One hydrogen concern to many though has been the fact that it’s highly flammable.
Many have an image in their mind of a huge firebomb going off if a car was involved in a huge accident.
But as Fillon and GreenGT (the company behind the ACO’s hydrogen Le Mans prototype project) president Christophe Ricard explained, in many ways it’s actually safer than an electric battery.
If you have a fire in a battery, in an electric car you need two or three days to extinguish itPierre Fillon
“I remember in the beginning, many people were telling me about Hindenburg [airship disaster in the US in 1967]. You know, it stayed in the memory, in the collective memory” Ricard explains.
“Fortunately now, nobody speaks about that and I believe it’s due to the fact that we have been showing that it’s safe. OK, then some problem might occur one day, somewhere, but we are making everything for it not to occur with us. That’s for sure.”
“But it’s the same with fuel,” interjects Fillon. “Fuel is dangerous.”
“And I do believe that the fireman they prefer to extinguish a hydrogen fire than a fuel fire,” adds Ricard.
“Because hydrogen fire is just vertical,” says Fillon.
“Yeah, and you just need water and you just need water to stop the fire. That’s it,” responds Ricard.
Fillon adds that electric tech fires are even harder to put out.
“If you have a fire in a battery, in an electric car you need two or three days to extinguish it,” he says.
“The only thing is to put it in the swimming pool and to wait for two days.”
Dani Sordo’s fire on Rally Japan showed just how hard it is to put out a fire when an electric battery is involved. In fact, the fire brigade were pretty much surplus to requirements, having to wait for the Hyundai i20 N Rally1 to essentially burn itself out. But hydrogen would be a different kettle of fish, and more easily containable too.
It’s therefore easy to see why the likes of Toyota are keen on WRC switching to hydrogen in the future.

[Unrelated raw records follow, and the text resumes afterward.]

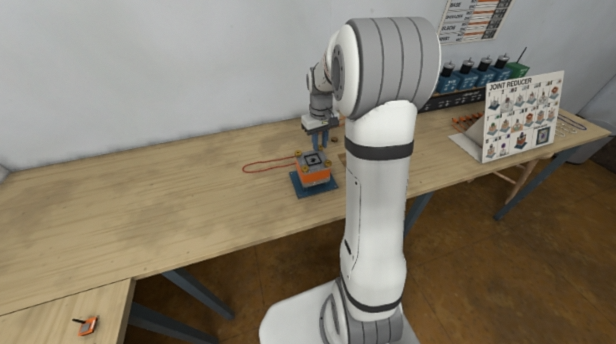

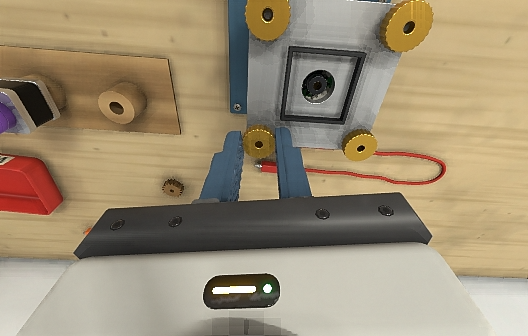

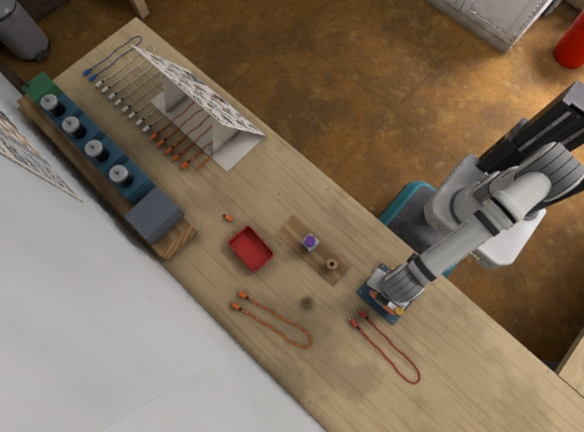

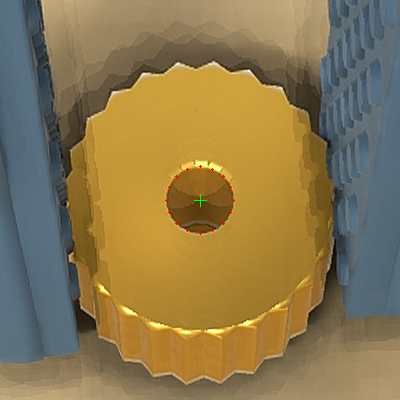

It can be cheaper in the long term, it can be more sustainable and it can quickly and directly impact road car models for any manufacturer wishing to compete.
Look at how quickly manufacturers have flocked to WEC and it wouldn’t be too much of a leap to imagine a similar thing happening in the WRC if it adopted this type of powertrain.
It’s not often that rallying and circuit racing mimic each other and nor should they. But this could well be the exception to the rule that could make the WRC a big draw for more of the world’s automotive giants once again.